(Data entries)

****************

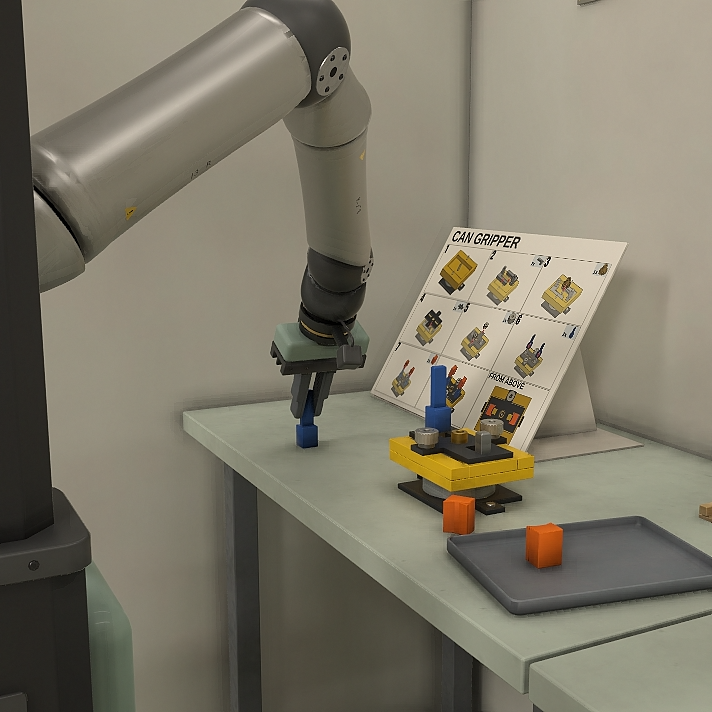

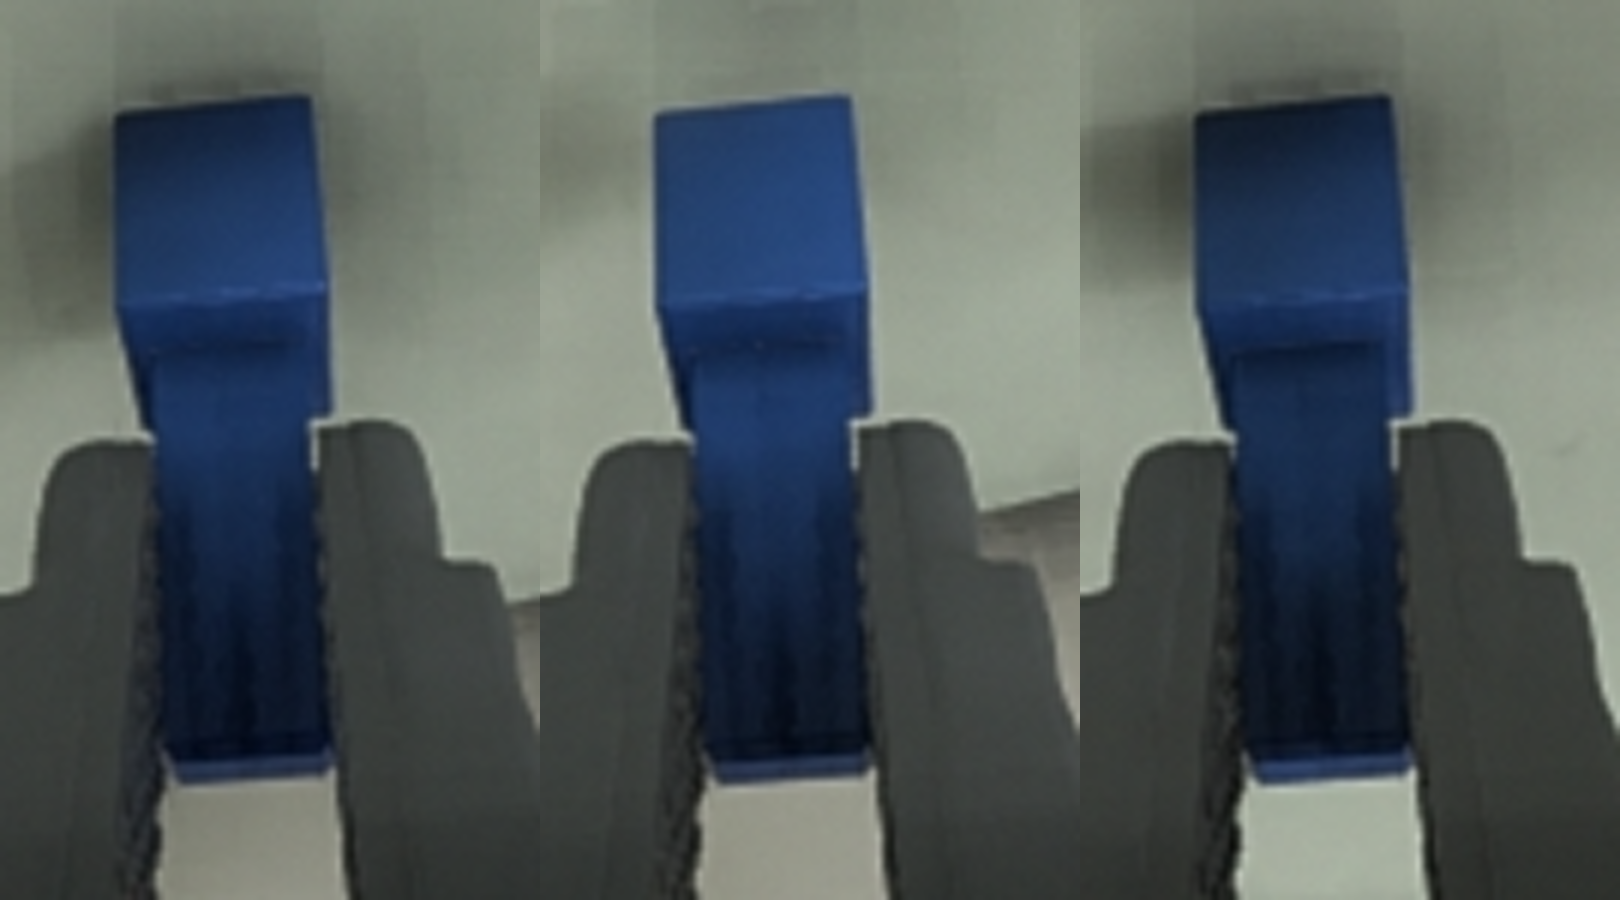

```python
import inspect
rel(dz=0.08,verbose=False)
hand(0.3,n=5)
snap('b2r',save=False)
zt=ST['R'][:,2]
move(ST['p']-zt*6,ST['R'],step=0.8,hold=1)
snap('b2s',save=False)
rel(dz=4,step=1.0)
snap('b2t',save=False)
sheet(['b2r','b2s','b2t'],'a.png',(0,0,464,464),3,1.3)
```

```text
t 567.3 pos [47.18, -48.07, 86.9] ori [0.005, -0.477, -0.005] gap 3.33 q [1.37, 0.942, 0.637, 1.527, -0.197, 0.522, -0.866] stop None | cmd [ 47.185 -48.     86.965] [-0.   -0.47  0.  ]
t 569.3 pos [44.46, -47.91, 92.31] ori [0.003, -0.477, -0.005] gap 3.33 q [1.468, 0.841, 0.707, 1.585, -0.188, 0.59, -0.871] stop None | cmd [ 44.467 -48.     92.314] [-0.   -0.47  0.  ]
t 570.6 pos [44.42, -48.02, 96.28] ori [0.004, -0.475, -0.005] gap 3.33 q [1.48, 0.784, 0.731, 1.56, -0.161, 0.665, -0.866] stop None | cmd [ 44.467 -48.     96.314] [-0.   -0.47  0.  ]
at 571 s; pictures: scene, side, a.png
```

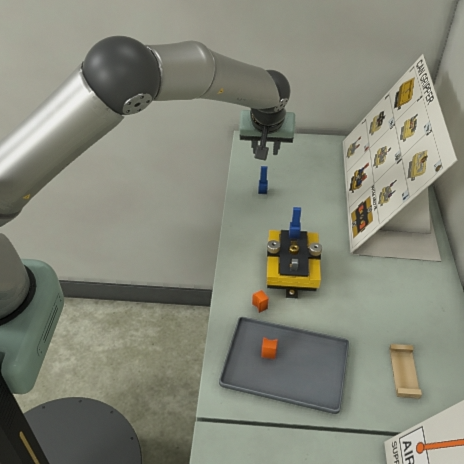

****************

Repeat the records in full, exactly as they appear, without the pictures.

```python
import inspect
rel(dz=0.08,verbose=False)
hand(0.3,n=5)
snap('b2r',save=False)
zt=ST['R'][:,2]
move(ST['p']-zt*6,ST['R'],step=0.8,hold=1)
snap('b2s',save=False)
rel(dz=4,step=1.0)
snap('b2t',save=False)
sheet(['b2r','b2s','b2t'],'a.png',(0,0,464,464),3,1.3)
```

```text
t 567.3 pos [47.18, -48.07, 86.9] ori [0.005, -0.477, -0.005] gap 3.33 q [1.37, 0.942, 0.637, 1.527, -0.197, 0.522, -0.866] stop None | cmd [ 47.185 -48.     86.965] [-0.   -0.47  0.  ]
t 569.3 pos [44.46, -47.91, 92.31] ori [0.003, -0.477, -0.005] gap 3.33 q [1.468, 0.841, 0.707, 1.585, -0.188, 0.59, -0.871] stop None | cmd [ 44.467 -48.     92.314] [-0.   -0.47  0.  ]
t 570.6 pos [44.42, -48.02, 96.28] ori [0.004, -0.475, -0.005] gap 3.33 q [1.48, 0.784, 0.731, 1.56, -0.161, 0.665, -0.866] stop None | cmd [ 44.467 -48.     96.314] [-0.   -0.47  0.  ]
at 571 s; pictures: scene, side, a.png
```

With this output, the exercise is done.